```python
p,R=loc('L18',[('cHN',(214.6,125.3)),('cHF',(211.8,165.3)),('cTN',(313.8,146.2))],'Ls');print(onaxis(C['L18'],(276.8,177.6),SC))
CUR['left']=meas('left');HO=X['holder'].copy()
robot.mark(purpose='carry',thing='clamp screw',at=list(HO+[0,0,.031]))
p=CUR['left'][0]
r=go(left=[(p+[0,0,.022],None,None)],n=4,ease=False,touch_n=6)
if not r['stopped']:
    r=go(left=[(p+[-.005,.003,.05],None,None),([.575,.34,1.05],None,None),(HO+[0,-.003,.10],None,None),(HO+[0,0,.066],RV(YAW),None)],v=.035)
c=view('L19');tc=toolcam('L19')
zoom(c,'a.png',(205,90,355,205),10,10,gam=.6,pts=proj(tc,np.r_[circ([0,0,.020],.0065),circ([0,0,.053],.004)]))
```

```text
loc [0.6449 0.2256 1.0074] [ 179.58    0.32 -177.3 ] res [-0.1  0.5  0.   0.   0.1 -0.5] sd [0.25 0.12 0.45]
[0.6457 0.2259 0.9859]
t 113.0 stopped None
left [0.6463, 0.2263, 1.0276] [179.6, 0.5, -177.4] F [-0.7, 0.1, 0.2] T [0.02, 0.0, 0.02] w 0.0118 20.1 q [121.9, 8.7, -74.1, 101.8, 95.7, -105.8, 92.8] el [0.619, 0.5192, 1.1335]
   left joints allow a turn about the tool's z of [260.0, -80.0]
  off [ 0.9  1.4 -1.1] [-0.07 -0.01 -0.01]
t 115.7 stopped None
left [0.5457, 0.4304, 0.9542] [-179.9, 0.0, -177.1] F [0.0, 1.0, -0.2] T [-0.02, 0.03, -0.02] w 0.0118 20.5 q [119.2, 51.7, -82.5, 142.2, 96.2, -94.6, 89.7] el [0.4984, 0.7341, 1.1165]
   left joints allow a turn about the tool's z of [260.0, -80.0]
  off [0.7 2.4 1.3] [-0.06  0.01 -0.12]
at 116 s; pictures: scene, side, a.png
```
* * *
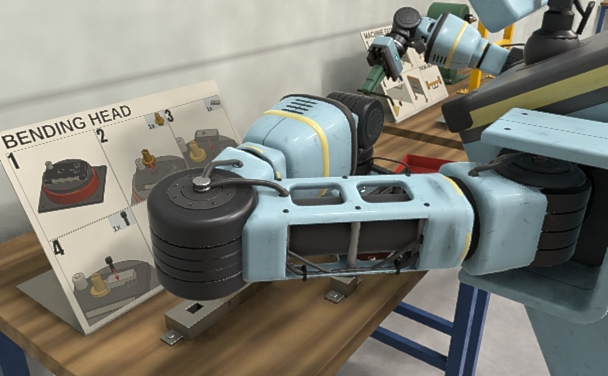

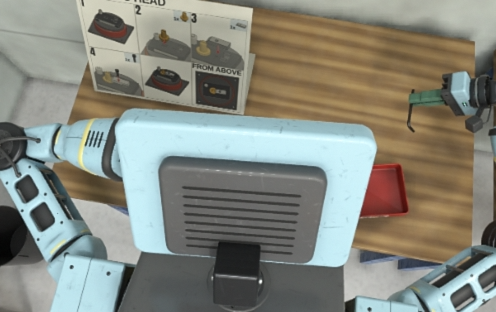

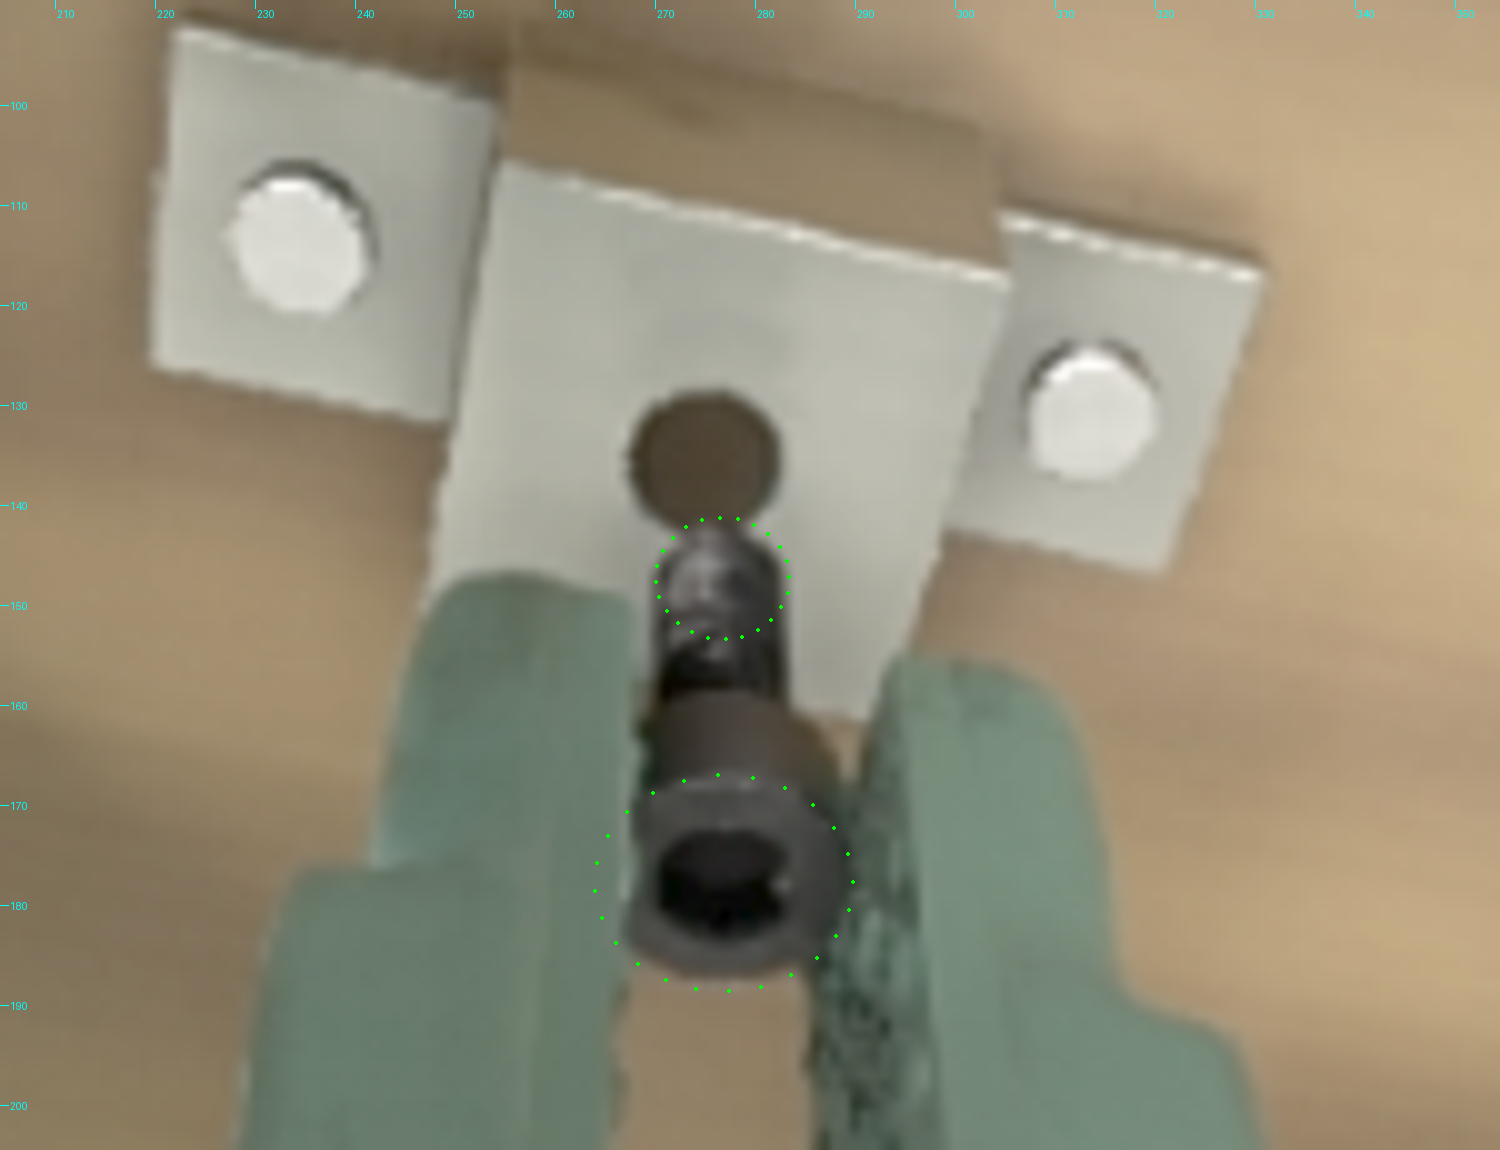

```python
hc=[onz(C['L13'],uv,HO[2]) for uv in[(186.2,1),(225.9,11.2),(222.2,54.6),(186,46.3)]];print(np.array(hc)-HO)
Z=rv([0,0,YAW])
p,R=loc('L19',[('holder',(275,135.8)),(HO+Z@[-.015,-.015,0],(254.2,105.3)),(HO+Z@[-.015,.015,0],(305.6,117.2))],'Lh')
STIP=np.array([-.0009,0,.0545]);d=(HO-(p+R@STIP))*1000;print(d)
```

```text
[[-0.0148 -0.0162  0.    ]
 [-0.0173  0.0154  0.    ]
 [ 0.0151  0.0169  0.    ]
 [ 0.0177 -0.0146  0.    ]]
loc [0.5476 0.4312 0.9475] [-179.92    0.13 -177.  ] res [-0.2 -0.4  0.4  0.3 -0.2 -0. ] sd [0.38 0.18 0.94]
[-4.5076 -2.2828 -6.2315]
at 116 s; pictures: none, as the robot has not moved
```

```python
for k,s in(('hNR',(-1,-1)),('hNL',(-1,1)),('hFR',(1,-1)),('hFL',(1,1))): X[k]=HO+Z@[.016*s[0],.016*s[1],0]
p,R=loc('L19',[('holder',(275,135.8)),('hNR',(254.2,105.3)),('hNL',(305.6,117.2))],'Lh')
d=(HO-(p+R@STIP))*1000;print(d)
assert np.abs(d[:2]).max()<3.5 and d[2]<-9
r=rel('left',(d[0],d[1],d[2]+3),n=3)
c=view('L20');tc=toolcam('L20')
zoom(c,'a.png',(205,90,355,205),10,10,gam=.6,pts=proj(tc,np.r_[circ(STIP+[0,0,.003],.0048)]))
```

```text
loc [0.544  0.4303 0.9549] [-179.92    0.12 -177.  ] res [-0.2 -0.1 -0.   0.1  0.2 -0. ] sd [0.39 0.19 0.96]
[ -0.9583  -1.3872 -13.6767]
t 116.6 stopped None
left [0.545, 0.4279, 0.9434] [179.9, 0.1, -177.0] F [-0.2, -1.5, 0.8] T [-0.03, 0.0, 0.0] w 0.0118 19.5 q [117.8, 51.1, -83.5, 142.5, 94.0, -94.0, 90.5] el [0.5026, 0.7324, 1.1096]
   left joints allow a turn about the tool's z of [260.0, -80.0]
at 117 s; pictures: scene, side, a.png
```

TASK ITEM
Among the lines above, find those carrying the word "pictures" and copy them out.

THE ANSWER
at 116 s; pictures: scene, side, a.png
at 116 s; pictures: none, as the robot has not moved
at 117 s; pictures: scene, side, a.png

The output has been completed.